Monday, May 27, 2013
reverting to childhood helplessness
i completed a study recently wherein i talked to a whole lot of foreigners who had, for one reason or another, made denmark their home. some came for love, some for work, some to be safe from war-torn homelands. their feelings of displacement and discomfort were remarkably similar, despite a diversity of reasons for being here. i could easily go on and on about it, but this weekend i found myself thinking about one aspect that many of them cited...that of how being in a new place where you don't speak the language and don't understand the culture makes you feel about 6 years old again.
i was fortunate to have husband when i came to denmark, so my exposure to the bewildering new set of sounds that is danish and the general coldness of the culture was cushioned a bit. but i do recall that with many things...paperwork, phone calls, directions (let's just say that the streets in denmark are not laid out in a nice neat grid like they are on the prairies of my homeland) to get places...husband helped me by taking care of things i didn't understand.

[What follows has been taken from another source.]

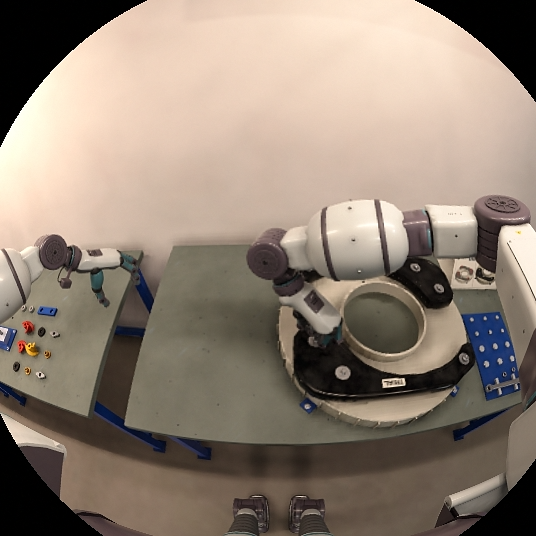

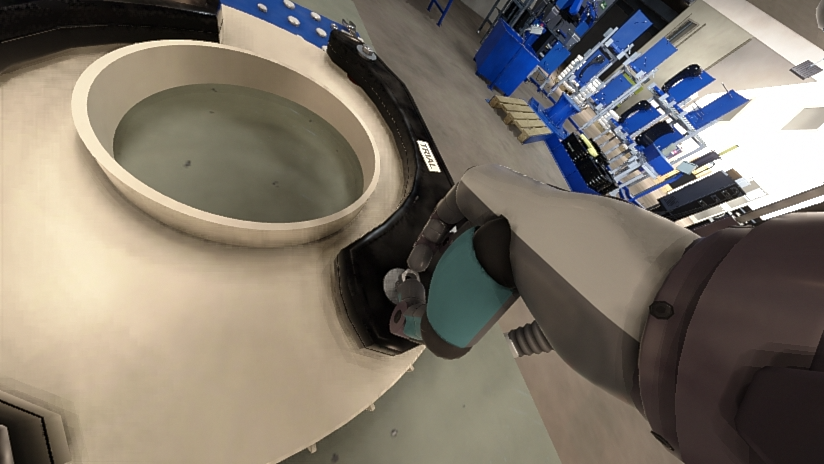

and on saturday, when a heavy maglight flashlight fell on his toe and caused it serious harm which necessitated that he sit in the chair with his foot up, trying to stop the bleeding, for most of the day, i realized that i felt rendered incapacitated myself by his injury. not because i had also hurt my toe, but because it felt like i couldn't do any of the things i had planned to do (turning our front glassed-in entryway into a makeshift greenhouse), because husband wasn't there helping me. he hadn't paved the way. the heavy pots were still out back and some of them had old, dead lemon trees in them. the plants were still sitting out back, being whipped by the wind. but he had prepared a wheelbarrow of soil, compost and perfectly aged cow poo for me the day before, so that was ready. but it took me most of the day to realize that i was perfectly capable of getting on with the task myself.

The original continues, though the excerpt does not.